For those who have the toughness and flexibility to stick with programming, the experience is exhilarating.
     “A good program is beautiful,” says Dr. Sullivan.  “It has the functional perfection of a house that’s built for you.  It eliminates the static of most classroom situations.  Someday, we’ll have a program that represents pure, noise-free communication.  We’re not there yet, but we’re getting closer all the time.  Every time we test a program, we get new information about how people learn.  You’ll find that the best programs bear little resemblance to any conventional teaching sequence.  They represent a totally new way of organizing a field of knowledge.  When I’ve finished a program, and it has been tested and revised again and again, it can out-teach me any time.  My programs murder me.  And we’re just beginning to appreciate the power of our techniques.  Our best programs now are only faint indications of what is to come.”
     “This powerful new technique has placed an entirely new and heavy responsibility on the publisher,” says Theodore Waller, president of Grolier’s teaching Materials Corporation, a large producer of programmed materials.  “We are not dealing with just another education product; we are producing materials that are already having a revolutionary impact on teaching methods.”
     So far in its precocious infancy, programming has most excelled at teaching the “factual” subjects – spelling, grammar, math, the sciences, technical skills.  It can teach foreign languages with ease and precision.  Here, the written program may be backed up by a tape machine; at certain steps, the student presses a foot pedal to hear the spoken tongue.  In language classes, the program and the classroom teacher make good partners.  The program does the dirty work (vocabulary, grammar, drill) and allows the students to move at their own rates.  When a few students have reached a certain place in the program, the teacher may bring them together to practice conversation and discuss the finer points of the language.

They won’t be fenced in

     Programming generally has steered clear of subjects calling for individual interpretation – history, philosophy, literature and the like.  Even her, it may find a role.  Says P. Kenneth Komoski, head of the Center for Programmed Instruction in New York City, “We can program parts of history courses.  For example, I’m now writing a program that describes a hypothetical river-valley civilization.  The student will take the program, then compare my model civilization to some real ones—those that existed in the Nile, Tigris-Euphrates and so on – and end up criticizing the model.  We can also do a program on how to study history or how to do a research paper.  This will encourage outside reading and individual research.” 
      Whatever the terrain, some programmers refuse to be fenced in.  “Anything you can test,” says Dr.

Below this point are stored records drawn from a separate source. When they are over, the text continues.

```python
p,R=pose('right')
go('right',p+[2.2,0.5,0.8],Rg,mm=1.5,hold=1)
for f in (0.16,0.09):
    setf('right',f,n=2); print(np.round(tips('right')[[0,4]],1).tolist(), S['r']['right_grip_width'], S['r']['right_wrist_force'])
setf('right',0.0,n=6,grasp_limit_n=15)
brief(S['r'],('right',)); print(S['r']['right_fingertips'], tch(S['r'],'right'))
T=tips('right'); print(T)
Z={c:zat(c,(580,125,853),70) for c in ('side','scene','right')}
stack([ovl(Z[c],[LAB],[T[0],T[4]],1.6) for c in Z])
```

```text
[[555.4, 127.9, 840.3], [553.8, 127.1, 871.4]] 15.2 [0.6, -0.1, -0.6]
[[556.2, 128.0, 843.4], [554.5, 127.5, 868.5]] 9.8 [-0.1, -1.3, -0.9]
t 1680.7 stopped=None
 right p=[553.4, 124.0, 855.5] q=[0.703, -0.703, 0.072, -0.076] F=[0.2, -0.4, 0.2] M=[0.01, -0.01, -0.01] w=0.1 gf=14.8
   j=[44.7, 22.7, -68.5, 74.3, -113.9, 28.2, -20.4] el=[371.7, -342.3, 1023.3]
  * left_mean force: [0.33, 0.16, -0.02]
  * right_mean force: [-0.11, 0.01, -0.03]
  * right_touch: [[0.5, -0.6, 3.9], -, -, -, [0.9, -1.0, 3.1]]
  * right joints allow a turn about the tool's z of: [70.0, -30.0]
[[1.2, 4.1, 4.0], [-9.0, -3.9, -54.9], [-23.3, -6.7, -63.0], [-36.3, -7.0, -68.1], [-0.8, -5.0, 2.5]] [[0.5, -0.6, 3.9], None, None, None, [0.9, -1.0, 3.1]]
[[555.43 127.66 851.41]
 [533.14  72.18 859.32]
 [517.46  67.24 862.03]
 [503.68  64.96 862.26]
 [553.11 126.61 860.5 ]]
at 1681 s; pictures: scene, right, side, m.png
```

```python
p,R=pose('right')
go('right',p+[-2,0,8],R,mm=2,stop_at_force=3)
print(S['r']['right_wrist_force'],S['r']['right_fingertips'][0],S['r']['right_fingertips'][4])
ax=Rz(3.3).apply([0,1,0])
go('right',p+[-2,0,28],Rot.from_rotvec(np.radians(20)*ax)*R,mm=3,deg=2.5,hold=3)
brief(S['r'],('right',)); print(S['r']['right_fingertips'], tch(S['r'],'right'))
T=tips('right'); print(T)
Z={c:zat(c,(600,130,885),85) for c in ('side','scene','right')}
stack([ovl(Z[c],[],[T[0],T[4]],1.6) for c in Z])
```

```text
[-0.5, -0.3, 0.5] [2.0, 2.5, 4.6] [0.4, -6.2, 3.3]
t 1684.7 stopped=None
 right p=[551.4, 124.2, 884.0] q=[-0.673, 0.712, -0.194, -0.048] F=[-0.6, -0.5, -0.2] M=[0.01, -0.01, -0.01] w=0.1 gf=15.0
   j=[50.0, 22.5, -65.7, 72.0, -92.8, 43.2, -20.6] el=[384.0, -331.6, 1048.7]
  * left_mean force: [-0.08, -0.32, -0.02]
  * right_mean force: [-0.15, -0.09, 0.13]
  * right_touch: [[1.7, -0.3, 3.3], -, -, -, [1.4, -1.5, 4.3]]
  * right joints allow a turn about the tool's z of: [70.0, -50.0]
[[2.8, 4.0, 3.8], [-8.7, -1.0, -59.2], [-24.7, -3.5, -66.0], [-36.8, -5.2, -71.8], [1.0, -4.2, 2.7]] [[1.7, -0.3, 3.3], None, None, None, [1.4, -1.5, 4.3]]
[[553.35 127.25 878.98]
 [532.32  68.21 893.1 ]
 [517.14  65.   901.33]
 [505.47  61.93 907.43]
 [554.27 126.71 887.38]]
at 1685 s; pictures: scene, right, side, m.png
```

Sullivan, “I can program.”
     At Harvard, Dr. Skinner and his associates have devised machines that use the programming approach to teach some quite basic human skills –shape discrimination, inductive reasoning, a sense of rhythm, a sense of musical pitch.
     The music machine is a Rube Goldberg arrangement; the program is punched on a piano roll that is wired into a reed organ.  The organ pipes up with a note or a combination of notes.  When it stops, the child tries to pick out the notes on the keyboard.  A visitor watches an eight-year-old girl recognizing and playing three-note chords by ear.